The Mexican authorities report that detentions and deportations have risen in 
the past four years by an estimated 74 percent, to 240,000, nearly half along 
the southern border. But they acknowledged there had also been a boom in 
immigrant smuggling and increased incidents of abuses and attacks by corrupt 
law 
enforcement officials, vigilantes and bandits. Meanwhile, the waves of migrants 
continue to grow.

Few politicians have made public speeches about such matters. But Deputy 
Foreign Minister Gerónimo Gutiérrez recently acknowledged that Mexico's 
immigration laws were "tougher than those being contemplated by the
United States," where the authorities caught 1.5 million people illegally 
crossing the Mexican border last year. He spoke before a congressional panel to 
discuss "Mexico in the Face of the Migratory Phenomenon." In an interview, Mr. 
Gutiérrez said Mexico needed to "review its laws in order to have more 
legitimacy when we present our points of view to the United States." Another 
high-level official in the Foreign Ministry was more blunt, but spoke only on 
condition of anonymity because he did not want to be seen as undermining Mexico 
in its 
dealings with the United States. 

"Are we where we should be in the treatment of migrants?" the official said. 
"No we are not. But is the Mexican government aware of that? Yes, and it is 
something we are trying to correct." Unlike the immigration debate in the 
United 
States, where immigration opponents and proponents bandy about estimated 
costs and benefits for everything from the agriculture industry to suburban 
horticulture, hard numbers on the effects of illegal migration on Mexico are 
rare. A 
trip to Chiapas raises questions about whether Mexico practices at home what 
it preaches abroad.

If the major characters in the migration drama unfolding in Chiapas could be 
captured in a collage, it would include a burly, white-haired farmer named 
Eusebio Ortega Contreras, who did not hide that most of the workers who picked 
mangos in his fields for $6 a day were underage, undocumented Guatemalans. 
Indians from Chiapas used to do these jobs, Mr. Ortega said. But in the past 
five 
years, they have been migrating to the United States. And lately, he said, he 
has begun to worry that he is going to lose the Guatemalans, too. "We know that 
the conditions we provide our workers are not adequate," said Mr. Ortega, 
president of the local fruit growers' association, who showed a reporter the 
meager shelter he can offer: an awning off a hay shed for a roof and lined-up 
milk 
crates for beds. "But costs are going up. Production is going down. We barely 
earn enough money to maintain our orchards, much less improve conditions for 
the workers."

Joaquín Aguilar Vásquez, a 22-year-old father of two, would be standing with 
his knapsack in front of a passenger bus for the northern border, because jobs 
here at home barely kept his family fed. He said he started migrating two 
years ago to work in an electronics factory in Tijuana, where he earned $12 a 
day 
and saved enough to build a house. When he reaches Tijuana this time, he 
said, he will hire a smuggler to sneak him to a construction job in New Orleans.

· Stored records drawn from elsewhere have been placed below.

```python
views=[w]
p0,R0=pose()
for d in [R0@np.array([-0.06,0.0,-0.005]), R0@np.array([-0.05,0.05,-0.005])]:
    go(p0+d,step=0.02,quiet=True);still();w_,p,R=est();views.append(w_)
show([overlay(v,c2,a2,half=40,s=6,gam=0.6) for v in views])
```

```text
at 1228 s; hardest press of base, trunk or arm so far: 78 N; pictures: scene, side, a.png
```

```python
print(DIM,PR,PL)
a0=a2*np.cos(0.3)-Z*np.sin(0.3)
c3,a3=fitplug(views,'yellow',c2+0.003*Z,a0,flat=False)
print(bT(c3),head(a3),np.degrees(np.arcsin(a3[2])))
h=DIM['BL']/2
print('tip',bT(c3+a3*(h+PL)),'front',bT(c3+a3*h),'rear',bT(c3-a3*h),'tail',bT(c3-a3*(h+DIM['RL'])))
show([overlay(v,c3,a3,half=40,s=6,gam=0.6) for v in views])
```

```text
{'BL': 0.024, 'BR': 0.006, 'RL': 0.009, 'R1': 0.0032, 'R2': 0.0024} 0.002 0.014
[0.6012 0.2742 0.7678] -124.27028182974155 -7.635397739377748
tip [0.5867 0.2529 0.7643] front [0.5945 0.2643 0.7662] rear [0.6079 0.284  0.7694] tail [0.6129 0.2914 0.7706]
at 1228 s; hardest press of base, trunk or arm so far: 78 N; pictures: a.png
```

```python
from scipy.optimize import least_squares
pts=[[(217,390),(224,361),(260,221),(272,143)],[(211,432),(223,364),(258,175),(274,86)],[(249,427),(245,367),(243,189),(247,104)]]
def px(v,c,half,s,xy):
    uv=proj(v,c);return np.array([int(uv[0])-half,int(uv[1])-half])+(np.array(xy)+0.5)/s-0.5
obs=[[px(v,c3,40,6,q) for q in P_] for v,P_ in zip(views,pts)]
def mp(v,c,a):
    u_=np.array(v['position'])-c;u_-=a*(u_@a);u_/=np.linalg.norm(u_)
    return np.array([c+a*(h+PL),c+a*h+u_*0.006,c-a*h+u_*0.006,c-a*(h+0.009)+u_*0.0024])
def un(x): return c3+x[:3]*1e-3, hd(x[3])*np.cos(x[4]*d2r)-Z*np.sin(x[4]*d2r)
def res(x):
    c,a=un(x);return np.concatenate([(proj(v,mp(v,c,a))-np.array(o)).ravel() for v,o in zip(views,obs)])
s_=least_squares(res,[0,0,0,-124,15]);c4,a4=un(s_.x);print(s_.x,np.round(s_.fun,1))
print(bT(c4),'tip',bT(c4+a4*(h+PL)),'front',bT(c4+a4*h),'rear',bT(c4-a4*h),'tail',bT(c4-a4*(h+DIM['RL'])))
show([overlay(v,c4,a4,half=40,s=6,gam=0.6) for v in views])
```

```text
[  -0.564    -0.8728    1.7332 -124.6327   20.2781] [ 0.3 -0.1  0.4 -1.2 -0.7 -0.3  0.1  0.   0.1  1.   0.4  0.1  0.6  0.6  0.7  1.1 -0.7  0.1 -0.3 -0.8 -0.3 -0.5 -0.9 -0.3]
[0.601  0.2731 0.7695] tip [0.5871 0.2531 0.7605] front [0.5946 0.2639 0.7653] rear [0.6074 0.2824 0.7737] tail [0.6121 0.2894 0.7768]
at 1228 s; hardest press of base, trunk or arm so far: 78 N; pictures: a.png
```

There would be a skinny unidentified Chinese citizen, chain-smoking in the 
new migration detention center after being caught with more than 50 of his 
countrymen stowed away among banana crates in the back of a tractor-trailer. 
Next 
to him would be a group of Cuban rafters who floated to Mexico because of the 
increased United States Coast Guard presence around Florida. And there would be 
a flock of Central Americans, so scruffy and tough they seemed right out of 
"Oliver Twist," hopping a freight train north. In the collage, Edwin Godoy, a 
21-year-old Honduran who said he was deported last year from Miami and 
separated from his wife and two children, would be posing in front.  "They call 
this 
train the beast," Mr. Godoy shouted in English to get attention. "Do you want 
to know why? Because it can either take you where you want to go, or it can 
kill you. Some of us won't make it out of here alive."

At the start of his presidency nearly six years ago, Mr. Fox pledged that, as 
part of negotiations with the United States for legal status for illegal 
Mexican immigrants, this country would crack down on the flow of illegal 
immigrants crossing from Guatemala. He talked of a so-called Southern Plan that 
was to 
be an "unprecedented effort," and the United States offered an estimated $2 
million a year to help Mexico deport illegal Central American immigrants. 
George 
Grayson, an expert on Mexico at the College of William and Mary who has made 
several research trips to Mexico's southern border, said little had come of 
those efforts. He described this border as an "open sesame for illegal 
migrants, 
drug traffickers, exotic animals and Mayan artifacts." 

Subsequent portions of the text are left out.